Saturday, December 29, 2018

AHC and DSHF Team up for Education in Senegal.

African Heritage Celebration and Denver Senegal Humanitarian Foundation traveled to Senegal late this fall to visit communities where they have been working, building classrooms, providing teaching aids, and also to hold meetings with local authorities and residents to assess the impact their actions have had in the development of the various localities. The trip was from November 8 through 30th.
The Colorado-based non-profit organizations have been supporting schools in the country for over a decade now. This year African Heritage Celebration(AHC) distributed 1,240, textbooks to Elementary school children, along with notebooks and slates, Ouakam, Rufisque Bargny and Diorbivol, Senegal. Supporters and volunteers make it possible for African Heritage Celebration to raise funds during annual events and provide to students the supplies needed for a good academic standing.
Forty nine thousands students of more than 42 schools in different regions of the country have directly received school supplies so far and many of those students are now in pursuit of higher education degree and/ or in training to become Senegal's next generation of leaders. AHC hopes they will help improve living conditions in their respective communities.

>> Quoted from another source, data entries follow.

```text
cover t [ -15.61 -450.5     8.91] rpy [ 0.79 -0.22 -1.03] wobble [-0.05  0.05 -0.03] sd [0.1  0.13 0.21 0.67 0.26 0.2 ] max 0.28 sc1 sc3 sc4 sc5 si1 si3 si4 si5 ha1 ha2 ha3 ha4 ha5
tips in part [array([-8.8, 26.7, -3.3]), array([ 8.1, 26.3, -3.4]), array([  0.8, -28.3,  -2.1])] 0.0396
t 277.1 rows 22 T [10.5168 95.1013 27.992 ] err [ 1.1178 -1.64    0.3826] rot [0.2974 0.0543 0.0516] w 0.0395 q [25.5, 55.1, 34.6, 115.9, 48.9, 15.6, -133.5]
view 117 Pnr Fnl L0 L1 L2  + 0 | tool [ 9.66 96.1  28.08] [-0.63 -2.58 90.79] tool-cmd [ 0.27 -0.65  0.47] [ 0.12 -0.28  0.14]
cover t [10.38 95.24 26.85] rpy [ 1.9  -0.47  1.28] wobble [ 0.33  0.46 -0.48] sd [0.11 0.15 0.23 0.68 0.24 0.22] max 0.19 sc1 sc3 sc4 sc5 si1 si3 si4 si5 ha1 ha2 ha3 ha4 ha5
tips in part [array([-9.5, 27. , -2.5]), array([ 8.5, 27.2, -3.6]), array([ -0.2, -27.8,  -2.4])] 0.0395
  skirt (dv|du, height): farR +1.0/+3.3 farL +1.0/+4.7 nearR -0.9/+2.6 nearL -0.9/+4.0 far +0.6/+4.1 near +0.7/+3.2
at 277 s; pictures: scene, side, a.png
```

On November 15, when Denver Senegal Humanitarian Foundation's representatives Theresa Neuroth and Jordana LaChance led a group to Diorbivol, a festive atmosphere was reigning in the northern village, as is it always the case on such occasions. During its 5-day stay, the group enjoyed delicious food, great hospitality and a friendship Coloradoans have developed with Senegalese since November 1997, when a senseless act of hate crime ended the life of Oumar Dia, in Denver. Oumar Dia was an immigrant from Diorbivol. He worked at the Hyatt Regency hotel. Coloradoans and Diorbivol residents gathered at the village chief's house on November 18, which marked the 21st anniversary of the murder of Oumar Dia. Through various meeting sessions with elders, teachers, parents and students, Coloradoans learned about the enthusiasm for Education and the important academic achievements students are making. Diorbivol schools' success rate is among, if not the highest, in the region. The children's motivation and the good quality of their education are attributed in part to the teachings aids and support Colorado groups provide each year to elementary and middle school students. In 2010, Denver Senegal Humanitarian Foundation funded the building of a classroom in Diaocounda, a small village in the Southern region of Kolda. The school supplies DSHF provides serve also students in Anambe-Couta and Kounkane, in the area.
The Colorado group arrived in Diaocounda on the evening of November 22, to witness a parade of people singing and dancing that had formed along the main pathway leading to the Elementary school, at the other side of the village. It seemed that everyone was there to accompany the delegation to the school where it enjoyed a welcome ceremony of music and dances and series of wrestling matches, where students exhibited their prowess. The entertainment continued after dinner and well into the night. The next morning, performances by talented local musicians and dancers were the opening acts to the gathering. As in Diorbivol, students and teachers made testimonies of real progress and academic improvements. Parents expressed gratitude for the humanitarian actions.
The Colorado group ate good community lunch, drunk a lot of beverages, and left for the bigger village of Kounkane, late in the afternoon of Nov 23rd.
Theresa Neuroth, the president of DSHF spent three years living in the village of Kounkane, where she was assigned as a volunteer of American Peace Corps. One can observe and feel the warm relationship she built with the villagers, based on cultural values of hospitality and love are genuinely strong and have probably contributed to her yearning in finding ways in which she could be involved with development project for the communities,
AHC and DSHF volunteers, along with hundreds of Americans who traveled to Senegal over the years have established strong solidarity links with people in communities throughout the country. The period of time spent in rural environment and cities, sharing food, participating in ceremonies, enjoying songs, dances and rhythms , allow travelers and locals to engage in conversations of discovery and inquiry that result in mutual self-enrichment, the learning of life experiences and a better appreciation of a shared Humanity.